Britain could experience periods of completely zero-carbon electricity for the first time in its history this summer, a landmark moment driven by a record surge in wind and solar power.
This milestone is a crucial stepping stone towards the government’s legally binding climate goals. The national energy system operator (Neso) is at the heart of managing this transition, with a target to run the grid without fossil fuels for at least 30 minutes by the end of 2025. The broader ambition, as outlined in the government’s “Clean Power 2030” strategy, is for 95% of electricity to come from low-carbon sources by 2030, with a maximum of 5% from unabated gas, paving the way for a 100% zero-carbon system by 2035.
The renewable surge making it possible
The potential for carbon-free power is being created by unprecedented growth in renewable generation. In 2025, renewables supplied 47% of the UK’s electricity, with wind generation hitting a record 87 TWh. Solar capacity also reached 21 GW in the third quarter of last year. Great Britain has already achieved periods of running on 100% clean power, logging a record 87 hours in 2025 to date.
However, this success presents a new challenge for grid managers. On very sunny or windy days, particularly during weekends when demand is lower, there could be more renewable energy being generated than the electricity grid immediately needs. To prevent overloading the network, the system operator has historically had to pay wind and solar farms to turn off, a costly process known as curtailment.
How your dishwasher will help balance the grid
The solution being rolled out this summer focuses not on reducing supply, but on smartly increasing demand. The National Energy System Operator plans to work with energy suppliers to incentivise households and businesses to shift their power usage. The concept, known as demand-side response (DSR), means charging electric vehicles, running dishwashers, or putting on laundry during peak renewable generation times.

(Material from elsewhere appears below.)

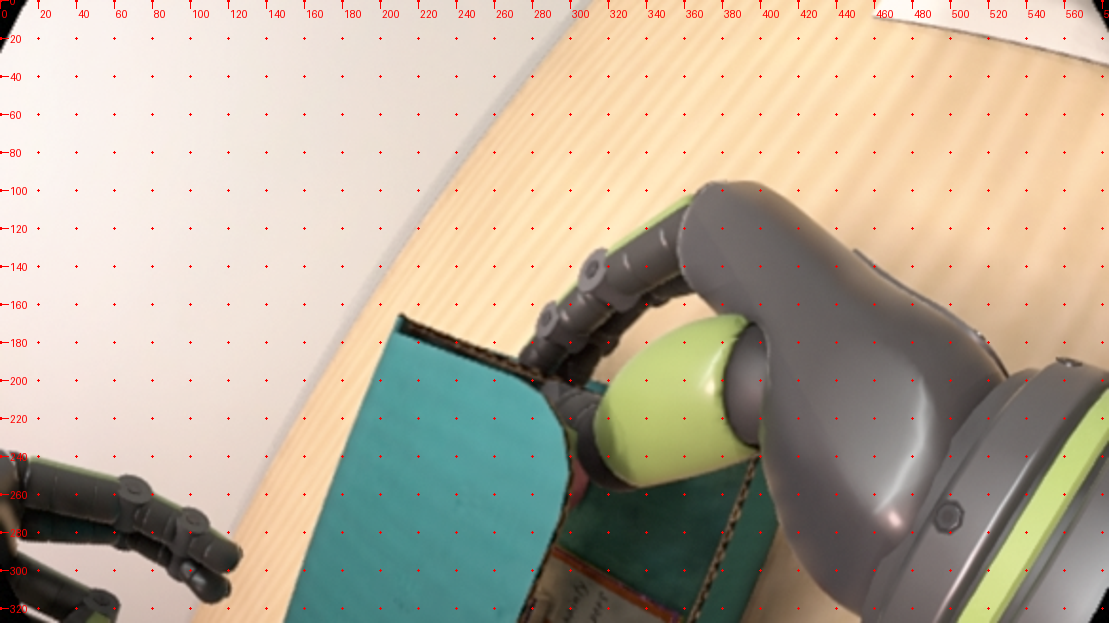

Major suppliers including Octopus Energy and British Gas have confirmed they will take part. For consumers, this could mean discounted energy tariffs for using power when it’s greenest. For the system, it avoids or reduces the multi-million pound costs of paying renewable generators to switch off. Neso views this approach as vital for integrating intermittent renewable generation, offering a pathway to cost savings and lower carbon emissions.
This strategy is increasingly important as electricity demand evolves. The mass adoption of electric vehicles and heat pumps is not seen as a primary concern for total energy consumption, but their timing is critical. Smart charging for EVs and intelligent management of heat pumps are being developed to align with renewable availability. Studies suggest homes with heat pumps may put less strain on the grid than feared, with varied peak usage times actually reducing overall system stress.
Overcoming the grid bottleneck
Despite the progress, significant hurdles remain. The most pressing is the capacity of the physical electricity grid itself. Rapid growth in approved renewable projects and rising demand from electrification are creating bottlenecks, with grid connection delays hindering new projects. The National Grid ESO has acknowledged the challenge but stated the transition will be managed within the grid’s capabilities, reliant on substantial investment in flexibility and transmission upgrades.
Energy storage is a cornerstone of the solution. The government is targeting 23-27 GW of battery storage capacity by 2030, with a growing pipeline of battery energy storage systems (BESS), often on repurposed former fossil fuel sites. The development of long-duration energy storage is also being explored as a key enabler for a secure and cost-effective low-carbon system.
The shift extends beyond homes to industry. The UK’s Industrial Decarbonisation Strategy aims to drastically cut industrial emissions by 2035, moving away from fossil fuel combustion towards hydrogen, electrification, and carbon capture. Success here hinges on reducing high industrial electricity prices and streamlining grid connections for major projects.
The journey to a zero-carbon grid relies on this multi-pronged approach: harnessing record renewables, incentivising consumers to use power wisely, building vast storage capacity, and upgrading the grid itself. While the sight of a carbon-free grid for minutes or hours this summer will be symbolic, it underscores the complex, nationwide engineering and behavioural shift now underway.